Regelmäßig fahren die Ärzte auch in abgelegene Dörfer, um dort Patienten ambulant zu versorgen und gesundheitliche Aufklärung zu leisten. Überhaupt liegt es Karla Schefter, die seit 1993 das Projekt leitet und als einzige Europäerin vor Ort ist, sehr am Herzen, die Situation der afghanischen Frauen zu verbessern. In einem Land, da Frauen das Haus nur verschleiert verlassen und auch keinen Beruf ausüben dürfen, bietet sie in dem Hospital neben der Aus- und Weiterbildung der eigenen Krankenschwestern und einer Impfassistentin auch Kurse für dörfliche Hebammen und für Betreuerinnen für Behinderte an mit Zustimmung der Taliban! Nicht zuletzt durch ihr Engagement zählt das Hospital heute zu den fünf bestausgerüsteten und bestgeführten Krankenhäusern in Afghanistan.

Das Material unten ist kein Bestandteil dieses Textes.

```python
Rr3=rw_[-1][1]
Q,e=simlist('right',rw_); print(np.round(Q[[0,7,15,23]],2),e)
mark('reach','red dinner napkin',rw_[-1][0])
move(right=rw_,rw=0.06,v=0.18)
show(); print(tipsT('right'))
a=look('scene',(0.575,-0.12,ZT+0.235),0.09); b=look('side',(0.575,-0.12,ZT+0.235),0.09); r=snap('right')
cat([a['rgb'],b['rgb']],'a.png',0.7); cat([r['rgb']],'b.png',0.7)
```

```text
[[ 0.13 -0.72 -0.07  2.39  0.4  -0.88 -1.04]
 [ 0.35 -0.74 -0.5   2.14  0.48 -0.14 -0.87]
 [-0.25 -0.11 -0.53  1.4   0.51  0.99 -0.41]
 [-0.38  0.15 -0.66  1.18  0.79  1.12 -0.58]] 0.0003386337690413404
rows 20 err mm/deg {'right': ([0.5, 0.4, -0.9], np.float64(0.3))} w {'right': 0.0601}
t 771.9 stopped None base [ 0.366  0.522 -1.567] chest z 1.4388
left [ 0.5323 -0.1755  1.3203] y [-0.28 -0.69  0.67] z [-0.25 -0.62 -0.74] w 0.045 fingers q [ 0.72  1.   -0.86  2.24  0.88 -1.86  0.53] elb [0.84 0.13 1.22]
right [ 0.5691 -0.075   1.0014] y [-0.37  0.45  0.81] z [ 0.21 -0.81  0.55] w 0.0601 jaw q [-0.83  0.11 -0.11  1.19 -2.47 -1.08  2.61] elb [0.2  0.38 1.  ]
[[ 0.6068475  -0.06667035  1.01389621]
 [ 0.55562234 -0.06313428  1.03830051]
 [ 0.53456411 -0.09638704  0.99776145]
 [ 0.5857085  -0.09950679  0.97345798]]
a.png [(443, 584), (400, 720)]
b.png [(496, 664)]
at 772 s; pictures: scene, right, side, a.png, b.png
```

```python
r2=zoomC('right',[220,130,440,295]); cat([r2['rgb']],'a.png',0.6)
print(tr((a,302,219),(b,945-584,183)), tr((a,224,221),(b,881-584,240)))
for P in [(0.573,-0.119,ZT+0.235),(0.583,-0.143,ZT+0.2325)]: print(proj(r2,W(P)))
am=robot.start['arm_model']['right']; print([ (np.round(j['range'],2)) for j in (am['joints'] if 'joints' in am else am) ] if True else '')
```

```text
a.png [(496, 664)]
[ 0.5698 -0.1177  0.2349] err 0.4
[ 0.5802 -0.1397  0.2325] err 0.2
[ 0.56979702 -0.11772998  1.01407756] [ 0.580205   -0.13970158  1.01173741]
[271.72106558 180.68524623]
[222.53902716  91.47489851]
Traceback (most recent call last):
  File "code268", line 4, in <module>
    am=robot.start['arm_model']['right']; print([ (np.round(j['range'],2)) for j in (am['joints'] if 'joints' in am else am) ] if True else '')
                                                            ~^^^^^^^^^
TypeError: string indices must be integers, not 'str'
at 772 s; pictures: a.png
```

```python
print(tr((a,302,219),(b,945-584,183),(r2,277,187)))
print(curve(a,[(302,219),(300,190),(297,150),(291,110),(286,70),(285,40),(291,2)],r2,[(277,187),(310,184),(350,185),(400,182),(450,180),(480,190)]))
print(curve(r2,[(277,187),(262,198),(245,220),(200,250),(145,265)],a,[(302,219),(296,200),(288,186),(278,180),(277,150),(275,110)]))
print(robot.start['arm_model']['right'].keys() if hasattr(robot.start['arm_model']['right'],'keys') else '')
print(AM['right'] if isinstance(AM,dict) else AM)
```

Das war nicht immer so. Der Anfang war beschwerlich und voller Hindernisse. Gelder fehlten (auch heute wird das Krankenhaus vornehmlich von privater Seite gefördert; nähere Informationen beim Komitee zur Förderung medizinischer und humanitärer Hilfe Afghanistans e.V., c/o Hans-J. Lebuser, Schmittburgstraße 11, 64546 Mörfelden-Walldorf), die Menschen vor Ort mußten überzeugt werden. Heute sind selbst die Taliban von der Bedeutung des Krankenhauses überzeugt und haben es unter ihren Schutz gestellt. Es lag vielleicht nicht zuletzt auch an dem Feingefühl, mit dem Karla Schefter der Europäern so fremden Kultur des Islam begegnete. Mit Respekt vor den anderen Sitten und Bräuchen, aber auch mit dem typisch ostdeutschen Dickschädel, sich für lohnenswerte Dinge einzusetzen, erreichte die Allensteinerin das Unmögliche. Schwierige Situationen schweißten die Gemeinschaft der Helfer zusammen; gemeinsam arbeitete man, gemeinsam freute man sich am Erfolg. "Wenn man jeden Tag so viele, so kranke Menschen sieht, dann ist man von der Notwendigkeit eines solchen Projektes überzeugt", so Karla Schefter. Die Probleme einer Europäerin in einem islamischen Land schrecken die Ostpreußin nicht. Für sie zählen die Menschen, die ihre Hilfe dringend brauchen. Und, in einem Interview angesprochen, ob sie sich in Afghanistan mit den strengen Regeln nicht eingeengt fühle, sagte sie: "Freiheit bedeutet für mich, Grenzen freiwillig zu akzeptieren." 1993 wurde Karla Schefter mit dem Bundesverdienstkreuz am Bande ausgezeichnet. Mit Mut und Ausdauer hat sie in zehn Jahren so vielen Menschen, vor allem aber Frauen und Kindern, in einem von Krieg und Willkür zerstörten Land helfen können. Möge ihr die Kraft bleiben, ihr Werk fortzusetzen!